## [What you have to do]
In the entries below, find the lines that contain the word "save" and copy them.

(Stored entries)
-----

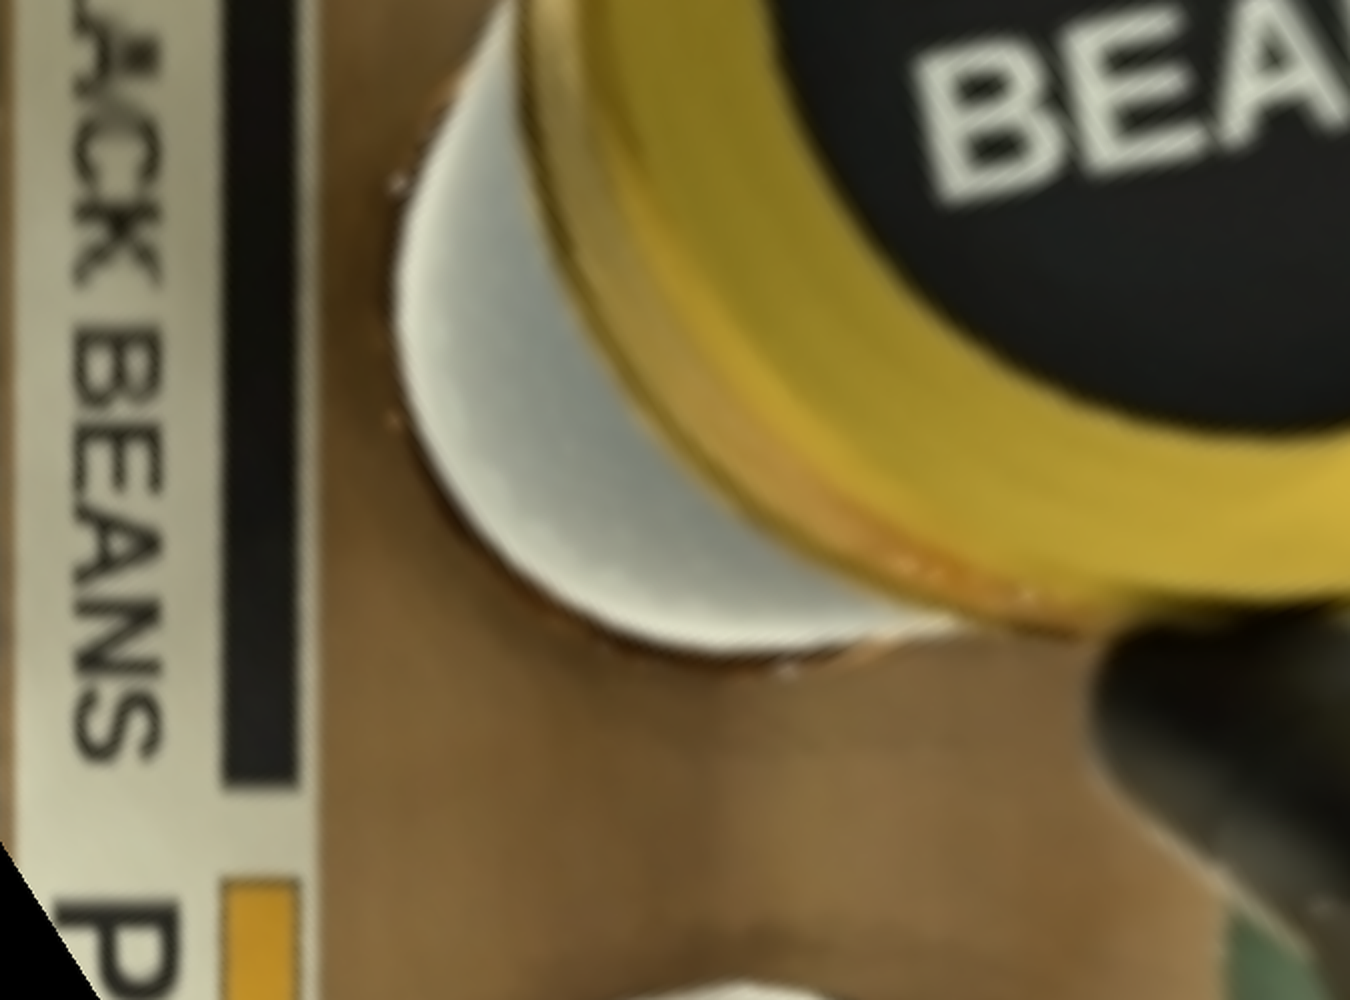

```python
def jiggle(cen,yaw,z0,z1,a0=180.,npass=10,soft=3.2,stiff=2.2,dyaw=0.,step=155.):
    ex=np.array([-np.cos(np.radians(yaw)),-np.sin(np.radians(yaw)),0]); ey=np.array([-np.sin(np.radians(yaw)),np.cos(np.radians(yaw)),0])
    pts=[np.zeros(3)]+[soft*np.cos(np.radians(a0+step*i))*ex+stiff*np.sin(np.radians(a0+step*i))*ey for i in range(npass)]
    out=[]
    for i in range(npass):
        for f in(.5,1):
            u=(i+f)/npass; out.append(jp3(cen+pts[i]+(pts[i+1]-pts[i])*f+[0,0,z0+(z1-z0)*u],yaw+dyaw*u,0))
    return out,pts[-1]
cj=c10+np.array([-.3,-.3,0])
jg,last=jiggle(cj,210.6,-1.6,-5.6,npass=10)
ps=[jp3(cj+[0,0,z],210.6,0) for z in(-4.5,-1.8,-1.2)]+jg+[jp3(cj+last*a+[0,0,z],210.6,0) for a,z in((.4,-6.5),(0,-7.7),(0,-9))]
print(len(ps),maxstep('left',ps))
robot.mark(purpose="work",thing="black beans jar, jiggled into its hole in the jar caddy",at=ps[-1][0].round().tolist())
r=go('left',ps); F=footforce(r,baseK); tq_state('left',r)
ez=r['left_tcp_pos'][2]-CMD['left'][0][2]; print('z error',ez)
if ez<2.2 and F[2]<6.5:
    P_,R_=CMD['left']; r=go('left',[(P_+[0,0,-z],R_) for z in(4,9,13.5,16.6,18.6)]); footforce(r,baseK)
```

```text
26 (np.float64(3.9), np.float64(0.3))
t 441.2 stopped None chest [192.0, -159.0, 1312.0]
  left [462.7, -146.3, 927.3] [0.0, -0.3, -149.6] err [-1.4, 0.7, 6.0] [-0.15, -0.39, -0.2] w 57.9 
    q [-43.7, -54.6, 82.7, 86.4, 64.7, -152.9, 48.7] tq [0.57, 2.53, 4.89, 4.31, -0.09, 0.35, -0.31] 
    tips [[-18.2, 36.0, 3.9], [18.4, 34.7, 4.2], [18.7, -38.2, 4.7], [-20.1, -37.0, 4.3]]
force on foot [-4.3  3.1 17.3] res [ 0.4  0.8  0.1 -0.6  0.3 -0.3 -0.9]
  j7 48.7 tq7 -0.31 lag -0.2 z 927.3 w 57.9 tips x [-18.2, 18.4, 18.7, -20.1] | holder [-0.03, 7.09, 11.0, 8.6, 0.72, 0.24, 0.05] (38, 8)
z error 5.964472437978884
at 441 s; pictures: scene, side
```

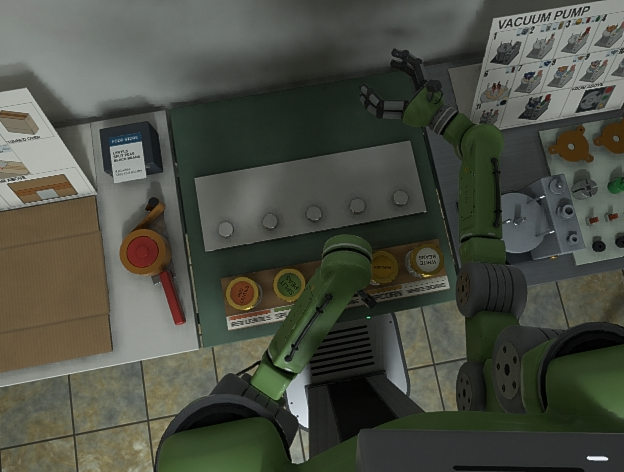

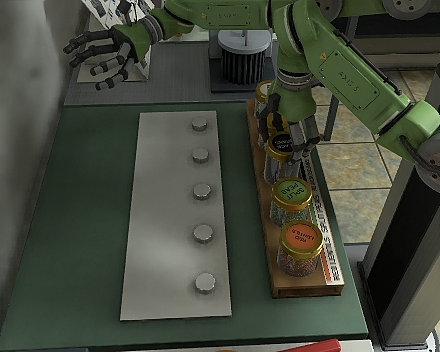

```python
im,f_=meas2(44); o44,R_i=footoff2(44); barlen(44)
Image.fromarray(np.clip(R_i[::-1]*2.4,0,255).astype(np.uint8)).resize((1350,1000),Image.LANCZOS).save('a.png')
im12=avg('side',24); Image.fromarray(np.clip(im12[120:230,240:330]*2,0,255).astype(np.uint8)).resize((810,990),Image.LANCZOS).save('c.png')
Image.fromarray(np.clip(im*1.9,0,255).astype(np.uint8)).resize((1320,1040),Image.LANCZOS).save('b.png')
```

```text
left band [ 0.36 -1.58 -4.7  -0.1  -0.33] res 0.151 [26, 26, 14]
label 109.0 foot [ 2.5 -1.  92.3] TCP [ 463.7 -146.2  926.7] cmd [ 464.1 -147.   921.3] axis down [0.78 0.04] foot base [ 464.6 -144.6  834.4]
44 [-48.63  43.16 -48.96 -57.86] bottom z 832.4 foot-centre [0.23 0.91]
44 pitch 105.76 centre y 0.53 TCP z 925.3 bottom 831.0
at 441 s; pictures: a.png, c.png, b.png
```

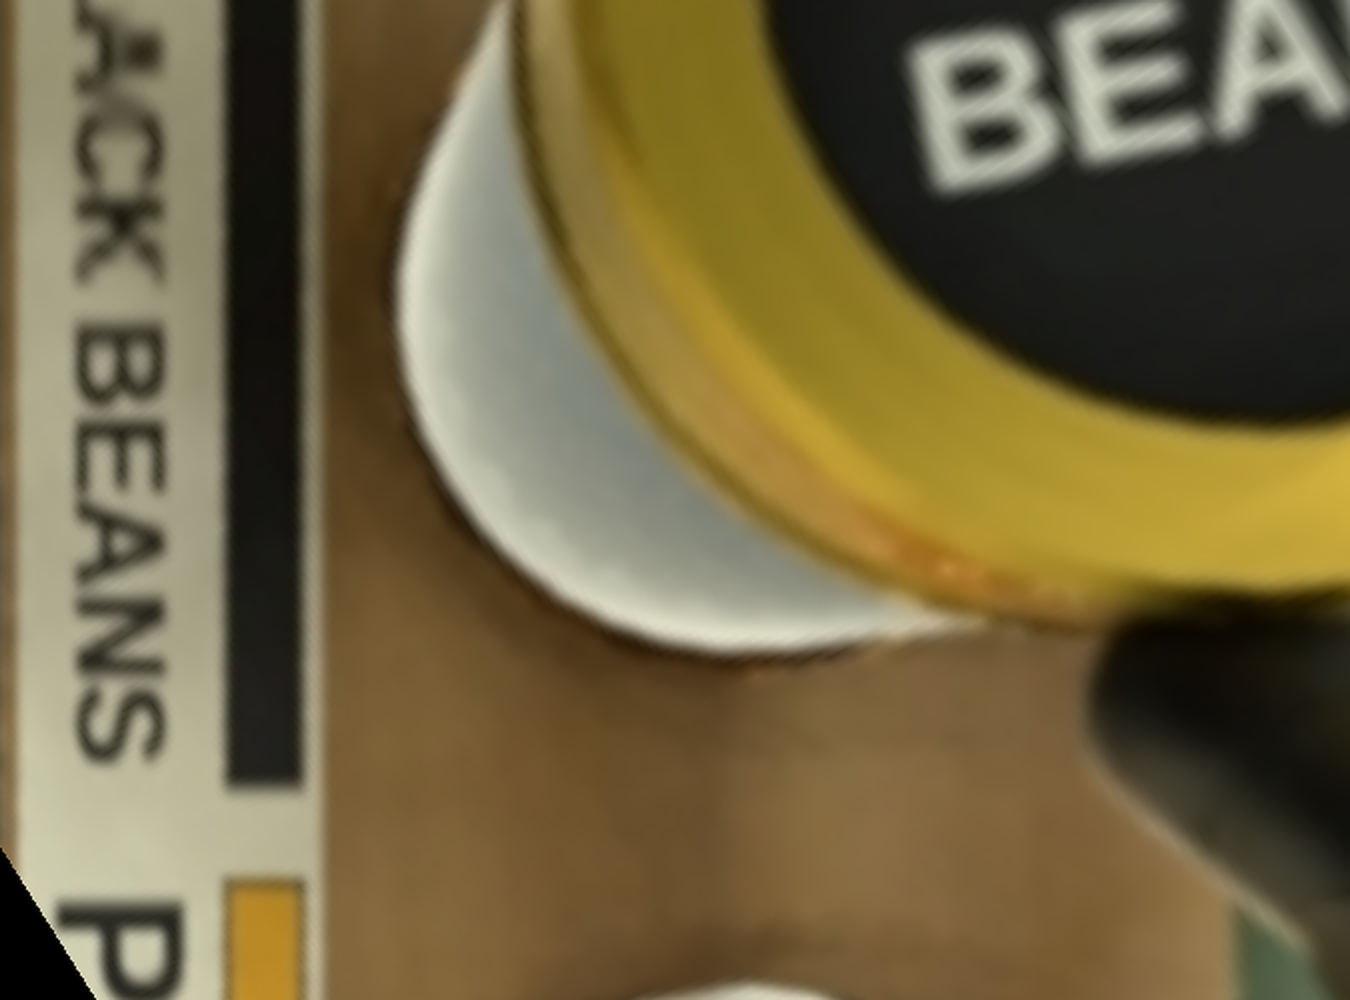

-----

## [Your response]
Image.fromarray(np.clip(R_i[::-1]*2.4,0,255).astype(np.uint8)).resize((1350,1000),Image.LANCZOS).save('a.png')
im12=avg('side',24); Image.fromarray(np.clip(im12[120:230,240:330]*2,0,255).astype(np.uint8)).resize((810,990),Image.LANCZOS).save('c.png')
Image.fromarray(np.clip(im*1.9,0,255).astype(np.uint8)).resize((1320,1040),Image.LANCZOS).save('b.png')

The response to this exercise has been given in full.